Ahead of dinner with Ursula von der Leyen, President of the EU Commission, Boris Johnson appears to be in a very jolly mood. Tonight, the pair will meet for a classic all expenses-paid, taxpayer-funded “nosebag” of the kind Boris used to specialise in mocking when he was the Telegraph’s Brussels correspondent.

At PMQs Johnson was bouncy when faced with detailed questions from the Labour leader about the tortuous progress of the Brexit talks.

The main obstacle, the Prime Minister confirmed, is on the question of the level playing field and governance of the deal.

As Robert Peston mapped out in a thread on Twitter today, the EU sticks to wanting the deal to say that if the EU introduces a new law or regulation on, say, environmental rules or workers rights, then the UK much match it, in effect, or risk a ruling imposing a punishment beating on trade and tariffs.
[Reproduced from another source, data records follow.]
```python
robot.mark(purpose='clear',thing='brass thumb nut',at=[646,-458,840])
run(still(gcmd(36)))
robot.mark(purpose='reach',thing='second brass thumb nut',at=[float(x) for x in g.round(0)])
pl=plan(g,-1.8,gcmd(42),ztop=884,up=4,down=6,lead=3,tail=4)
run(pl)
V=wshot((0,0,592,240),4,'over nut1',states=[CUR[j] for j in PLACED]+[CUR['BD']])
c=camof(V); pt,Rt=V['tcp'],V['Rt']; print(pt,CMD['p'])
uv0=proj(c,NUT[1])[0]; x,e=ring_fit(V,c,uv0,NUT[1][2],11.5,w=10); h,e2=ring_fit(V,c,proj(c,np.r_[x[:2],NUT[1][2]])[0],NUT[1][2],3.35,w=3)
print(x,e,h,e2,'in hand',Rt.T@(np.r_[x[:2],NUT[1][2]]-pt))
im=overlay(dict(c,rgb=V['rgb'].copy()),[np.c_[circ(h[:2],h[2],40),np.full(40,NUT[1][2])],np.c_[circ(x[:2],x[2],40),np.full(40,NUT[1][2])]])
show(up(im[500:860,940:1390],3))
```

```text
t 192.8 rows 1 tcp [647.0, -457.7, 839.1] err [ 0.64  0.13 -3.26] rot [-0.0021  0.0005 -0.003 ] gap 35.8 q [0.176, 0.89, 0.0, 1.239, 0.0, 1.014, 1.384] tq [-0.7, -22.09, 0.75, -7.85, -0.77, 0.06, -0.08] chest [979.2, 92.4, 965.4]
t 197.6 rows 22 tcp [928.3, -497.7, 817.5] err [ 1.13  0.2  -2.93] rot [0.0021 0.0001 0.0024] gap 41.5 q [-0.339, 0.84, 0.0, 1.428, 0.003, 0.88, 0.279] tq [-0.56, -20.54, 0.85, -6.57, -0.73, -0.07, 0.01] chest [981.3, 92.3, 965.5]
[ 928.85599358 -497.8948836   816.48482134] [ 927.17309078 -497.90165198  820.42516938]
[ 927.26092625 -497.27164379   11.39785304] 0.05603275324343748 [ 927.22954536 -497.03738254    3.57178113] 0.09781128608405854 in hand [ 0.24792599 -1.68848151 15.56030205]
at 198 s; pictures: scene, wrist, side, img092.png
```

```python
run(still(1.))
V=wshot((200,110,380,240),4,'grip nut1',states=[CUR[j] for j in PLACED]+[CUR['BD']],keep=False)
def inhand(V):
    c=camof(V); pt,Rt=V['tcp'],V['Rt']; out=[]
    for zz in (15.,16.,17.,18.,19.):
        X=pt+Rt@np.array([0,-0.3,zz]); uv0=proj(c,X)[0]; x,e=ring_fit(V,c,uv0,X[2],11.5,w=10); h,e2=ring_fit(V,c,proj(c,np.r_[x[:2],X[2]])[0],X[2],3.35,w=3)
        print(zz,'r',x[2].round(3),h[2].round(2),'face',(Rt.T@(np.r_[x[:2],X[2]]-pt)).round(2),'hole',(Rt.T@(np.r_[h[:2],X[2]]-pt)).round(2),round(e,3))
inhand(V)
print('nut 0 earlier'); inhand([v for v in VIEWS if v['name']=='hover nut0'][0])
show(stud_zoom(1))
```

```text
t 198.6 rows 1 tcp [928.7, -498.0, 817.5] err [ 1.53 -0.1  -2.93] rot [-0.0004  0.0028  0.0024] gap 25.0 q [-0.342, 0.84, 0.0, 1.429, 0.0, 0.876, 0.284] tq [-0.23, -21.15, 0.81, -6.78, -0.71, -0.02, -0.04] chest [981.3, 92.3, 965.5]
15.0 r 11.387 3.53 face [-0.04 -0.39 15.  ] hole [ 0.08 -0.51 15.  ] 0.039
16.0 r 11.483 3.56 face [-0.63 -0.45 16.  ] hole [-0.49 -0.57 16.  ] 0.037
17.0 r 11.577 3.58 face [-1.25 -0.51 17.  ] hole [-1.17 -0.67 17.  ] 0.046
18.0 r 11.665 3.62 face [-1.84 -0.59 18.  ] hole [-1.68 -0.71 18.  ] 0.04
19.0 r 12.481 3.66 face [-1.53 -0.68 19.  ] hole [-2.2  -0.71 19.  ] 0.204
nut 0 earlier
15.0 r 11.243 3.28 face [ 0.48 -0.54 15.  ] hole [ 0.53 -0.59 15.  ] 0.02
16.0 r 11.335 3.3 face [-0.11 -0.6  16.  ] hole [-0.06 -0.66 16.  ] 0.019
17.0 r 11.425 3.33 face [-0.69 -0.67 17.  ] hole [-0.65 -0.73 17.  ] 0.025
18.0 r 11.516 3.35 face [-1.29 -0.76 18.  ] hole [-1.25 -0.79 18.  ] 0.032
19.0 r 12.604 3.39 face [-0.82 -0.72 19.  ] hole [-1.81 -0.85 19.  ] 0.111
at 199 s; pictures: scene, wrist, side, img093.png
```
This goes much further than seeking non-regression on minimum standards.

As Peston says, no UK government can agree to this. All those screaming that Boris should take any deal are missing this basic point.

So, why is Johnson so jolly? There are three feasible explanations:

1 – It’s all theatre. The EU is about to concede on this key point in return for a British compromise on fish (a five year rolling negotiation, or something). A deal is almost there and it can be all but secured over dessert and pudding wine tonight with Ursula in Brussels. Hurrah!

2 – Boris is deluded. The EU is not going to move. His jollity is unfounded. Both sides have miscalculated horribly as happens quite a bit in European history. That’ll wipe the smile off his face. Classic smash straight ahead. Cripes!

3 – Johnson knows that a deal is now unlikely but this – going the extra mile, attending this dinner – enables him to emerge from dinner looking saddened and blaming the French, not for the food tonight, that will be Belgian and presumably delicious. But for a sticking point that is easily sold to Brits (barring fundamentalist Remainers) as impossible to sign up to. Get ready for no deal.

We’re about to find out whether it’s one, two or three.